The fact that EA organizations are turning a challenging – and sometimes contentious – discussion around adding innovations or removing capabilities in a typically complex IT landscape into an easily digestible and productive plan was mesmerizing. I immediately reflected on how this level of visibility could have made my time as an EA more focused on transformation enablement and innovation coaching.

Consider the rationalization of payroll applications. Depending on the region or subsidiary, as many as four applications could be doing the same function. So the first step is recognizing the waste attributed to using multiple technologies to fulfill the same basic process. But then, EAs need to determine which application to keep and turn off and how to approach that task without disrupting employee pay.

Thanks to the diagramming, surveying, and analytical tools embedded in the transformation platform, EAs can assess a particular application's relative strengths and weaknesses. For example, they can map capabilities to regional and international requirements and user sentiment on their experience.

While my example may be simple, EAs are accomplishing much more with a transformation platform because they understand that transforming their IT landscape is a continuous process of meaningful milestones. They are improving their lifecycle management processes by weighing whether an application should be maintained, upgraded, or replaced. Furthermore, IT risk management is becoming more proactive with a better understanding of the relationships between systems and intuitive risks that might otherwise be difficult to quantify and qualify.

Closing the gap between innovation and transformation

Fostering collaboration when making decisions about the IT landscape can be a powerful asset in innovation and business transformation – especially when a meaningful view into that landscape is available company-wide. 

And with a transformation platform, EAs can not only close the transformation enablement gap, but also consistently reinforce good practices around productive and integrated innovation.

Explore how enterprise architects are creating a new era of innovation for their business. Read the LeanIX Connect recap, “(Re)Starting Your EA Practice.”

 

2 Comments
ChandraKnabel
Product and Topic Expert
Product and Topic Expert
0 Kudos

Paul,

In my experience leading EA teams, I have found a constant pull between speed and control.

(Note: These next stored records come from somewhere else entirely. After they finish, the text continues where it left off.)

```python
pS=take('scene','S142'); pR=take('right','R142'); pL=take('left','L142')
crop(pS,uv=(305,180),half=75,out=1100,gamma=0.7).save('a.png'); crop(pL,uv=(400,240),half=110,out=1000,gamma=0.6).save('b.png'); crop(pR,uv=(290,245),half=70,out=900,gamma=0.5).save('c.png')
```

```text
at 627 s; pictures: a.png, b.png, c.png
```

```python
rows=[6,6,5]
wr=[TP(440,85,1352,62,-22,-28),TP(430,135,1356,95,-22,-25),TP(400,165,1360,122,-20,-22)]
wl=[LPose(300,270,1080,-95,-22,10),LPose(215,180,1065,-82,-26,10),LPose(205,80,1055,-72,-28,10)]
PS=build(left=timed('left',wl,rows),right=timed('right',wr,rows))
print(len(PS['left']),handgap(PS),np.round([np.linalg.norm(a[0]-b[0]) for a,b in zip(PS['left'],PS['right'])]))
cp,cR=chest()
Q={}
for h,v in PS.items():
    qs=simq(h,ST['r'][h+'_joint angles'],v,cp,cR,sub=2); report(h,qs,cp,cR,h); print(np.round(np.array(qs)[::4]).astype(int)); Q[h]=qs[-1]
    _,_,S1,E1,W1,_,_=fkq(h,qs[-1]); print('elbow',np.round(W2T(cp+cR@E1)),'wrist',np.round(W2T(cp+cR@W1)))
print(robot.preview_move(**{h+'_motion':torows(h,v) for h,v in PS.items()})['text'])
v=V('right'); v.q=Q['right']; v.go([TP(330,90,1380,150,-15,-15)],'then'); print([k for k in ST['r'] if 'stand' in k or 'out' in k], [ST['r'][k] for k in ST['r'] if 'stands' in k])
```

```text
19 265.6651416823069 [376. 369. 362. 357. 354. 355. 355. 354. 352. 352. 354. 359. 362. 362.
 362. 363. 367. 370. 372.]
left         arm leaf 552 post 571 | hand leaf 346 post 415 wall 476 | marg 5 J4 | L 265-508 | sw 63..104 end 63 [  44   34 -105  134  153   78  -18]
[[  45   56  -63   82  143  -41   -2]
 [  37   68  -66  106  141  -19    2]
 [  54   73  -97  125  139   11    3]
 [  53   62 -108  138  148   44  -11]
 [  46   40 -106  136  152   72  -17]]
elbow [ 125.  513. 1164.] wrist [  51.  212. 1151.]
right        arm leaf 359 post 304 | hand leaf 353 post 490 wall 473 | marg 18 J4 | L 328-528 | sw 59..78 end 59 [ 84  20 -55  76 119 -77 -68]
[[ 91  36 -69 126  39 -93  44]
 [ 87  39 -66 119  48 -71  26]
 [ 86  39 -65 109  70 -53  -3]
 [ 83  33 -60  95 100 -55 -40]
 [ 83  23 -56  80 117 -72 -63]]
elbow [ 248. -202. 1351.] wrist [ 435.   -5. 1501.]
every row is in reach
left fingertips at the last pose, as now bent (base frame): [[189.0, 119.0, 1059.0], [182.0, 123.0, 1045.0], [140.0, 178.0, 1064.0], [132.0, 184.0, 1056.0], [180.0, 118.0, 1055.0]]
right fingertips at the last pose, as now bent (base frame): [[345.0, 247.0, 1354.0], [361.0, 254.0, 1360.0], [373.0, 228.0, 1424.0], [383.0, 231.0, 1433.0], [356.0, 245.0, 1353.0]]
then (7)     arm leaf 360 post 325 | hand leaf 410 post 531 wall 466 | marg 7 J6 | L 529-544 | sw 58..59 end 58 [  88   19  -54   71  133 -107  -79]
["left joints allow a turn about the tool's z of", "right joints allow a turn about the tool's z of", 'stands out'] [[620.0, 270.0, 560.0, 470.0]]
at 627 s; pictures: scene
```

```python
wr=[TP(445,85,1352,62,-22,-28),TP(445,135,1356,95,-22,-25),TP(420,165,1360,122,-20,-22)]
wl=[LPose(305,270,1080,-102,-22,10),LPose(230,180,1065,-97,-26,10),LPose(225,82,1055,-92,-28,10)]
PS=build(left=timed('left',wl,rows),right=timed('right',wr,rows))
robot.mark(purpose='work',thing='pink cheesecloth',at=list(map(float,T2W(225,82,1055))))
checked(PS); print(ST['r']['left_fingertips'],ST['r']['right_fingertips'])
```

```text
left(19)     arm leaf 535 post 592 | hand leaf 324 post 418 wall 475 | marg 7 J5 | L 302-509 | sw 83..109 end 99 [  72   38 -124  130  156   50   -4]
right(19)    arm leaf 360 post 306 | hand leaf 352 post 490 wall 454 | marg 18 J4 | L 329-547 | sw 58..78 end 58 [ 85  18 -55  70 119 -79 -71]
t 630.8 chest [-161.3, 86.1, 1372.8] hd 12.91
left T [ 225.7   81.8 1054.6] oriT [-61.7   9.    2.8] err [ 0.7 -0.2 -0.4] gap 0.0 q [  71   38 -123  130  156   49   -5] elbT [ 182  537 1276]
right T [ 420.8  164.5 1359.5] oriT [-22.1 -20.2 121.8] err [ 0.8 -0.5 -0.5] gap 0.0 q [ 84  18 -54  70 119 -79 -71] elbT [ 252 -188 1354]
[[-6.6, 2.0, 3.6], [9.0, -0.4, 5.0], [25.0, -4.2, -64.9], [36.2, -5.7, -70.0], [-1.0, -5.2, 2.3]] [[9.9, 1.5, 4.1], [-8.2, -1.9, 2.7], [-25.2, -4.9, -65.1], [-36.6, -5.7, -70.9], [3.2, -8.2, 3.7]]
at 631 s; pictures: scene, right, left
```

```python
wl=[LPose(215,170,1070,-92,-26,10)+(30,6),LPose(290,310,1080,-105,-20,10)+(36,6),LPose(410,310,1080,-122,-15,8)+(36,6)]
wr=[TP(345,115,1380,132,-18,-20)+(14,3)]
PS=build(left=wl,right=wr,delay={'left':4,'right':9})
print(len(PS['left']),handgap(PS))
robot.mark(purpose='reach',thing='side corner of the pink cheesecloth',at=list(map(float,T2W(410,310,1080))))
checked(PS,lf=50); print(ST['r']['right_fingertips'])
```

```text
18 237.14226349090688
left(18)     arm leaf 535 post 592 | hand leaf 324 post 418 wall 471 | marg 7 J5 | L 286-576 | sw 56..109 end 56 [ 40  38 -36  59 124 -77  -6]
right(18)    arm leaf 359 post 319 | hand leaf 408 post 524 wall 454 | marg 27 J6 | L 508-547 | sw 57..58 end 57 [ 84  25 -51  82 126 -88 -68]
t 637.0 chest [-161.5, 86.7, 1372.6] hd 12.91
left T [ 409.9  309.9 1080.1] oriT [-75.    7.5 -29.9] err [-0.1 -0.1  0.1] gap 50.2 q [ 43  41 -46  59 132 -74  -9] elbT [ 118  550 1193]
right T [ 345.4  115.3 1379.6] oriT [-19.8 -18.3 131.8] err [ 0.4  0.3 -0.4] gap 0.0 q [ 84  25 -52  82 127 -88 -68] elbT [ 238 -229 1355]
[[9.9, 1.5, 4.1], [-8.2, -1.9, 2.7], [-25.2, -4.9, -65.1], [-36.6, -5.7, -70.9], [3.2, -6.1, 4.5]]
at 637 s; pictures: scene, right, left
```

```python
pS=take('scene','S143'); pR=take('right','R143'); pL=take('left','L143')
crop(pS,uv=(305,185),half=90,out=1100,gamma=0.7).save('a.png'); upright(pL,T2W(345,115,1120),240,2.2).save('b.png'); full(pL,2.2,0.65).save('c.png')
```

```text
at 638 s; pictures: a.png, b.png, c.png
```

Speed represents innovation at the pace of business change, and control represents planning these innovations to provide the most value to the organization considering all aspects, including technical fit and alignment to strategic priorities. I see this control as a type of guardrail.  When EAs get involved with helping to keep the innovation race car inside the guardrails, we are accused of slowing things down or becoming a bottleneck. To be seen as a "Transformation Enabler and Innovation Coach" as you stated, EAs need to work with innovation leaders in an efficient manner. Having an enterprise-wide, collaborative Transformation Platform is a great way to ensure that the EAs are able to be seen as trusted partners, not traffic cops! 

Great article!

Darin-Paton
Participant
0 Kudos

Paul, thank you for this blog.  Being able to consolidate architecture information for an organization into a central repository has been a customer obstacle or may I say an “unknown”. 

Imagine the power of instant insights on how the health of your business from an architectural:

  • How many capabilities support each business area by maturity (i.e. CMMI)?
  • How many customers pain points per capability?
  • How many staff support each capability?
  • How many applications support each capability?
  • What capabilities support our value chains by maturity?
  • What capabilities are supported by product master data?
  • How many applications are a system of record for product master data?
  • What applications support the Asset & Plant Maintenance capability?
  • What applications are planned to be eliminated?
  • What projects support the corporate strategy?
  • What projects have overlapping capabilities (or applications)?

The possible list of insights is endless and requires governance and education.  LeanIX is the technology that can support the centralization of that information, collaboration to scale and provide the insights based on the corporate priorities, outcomes, and value.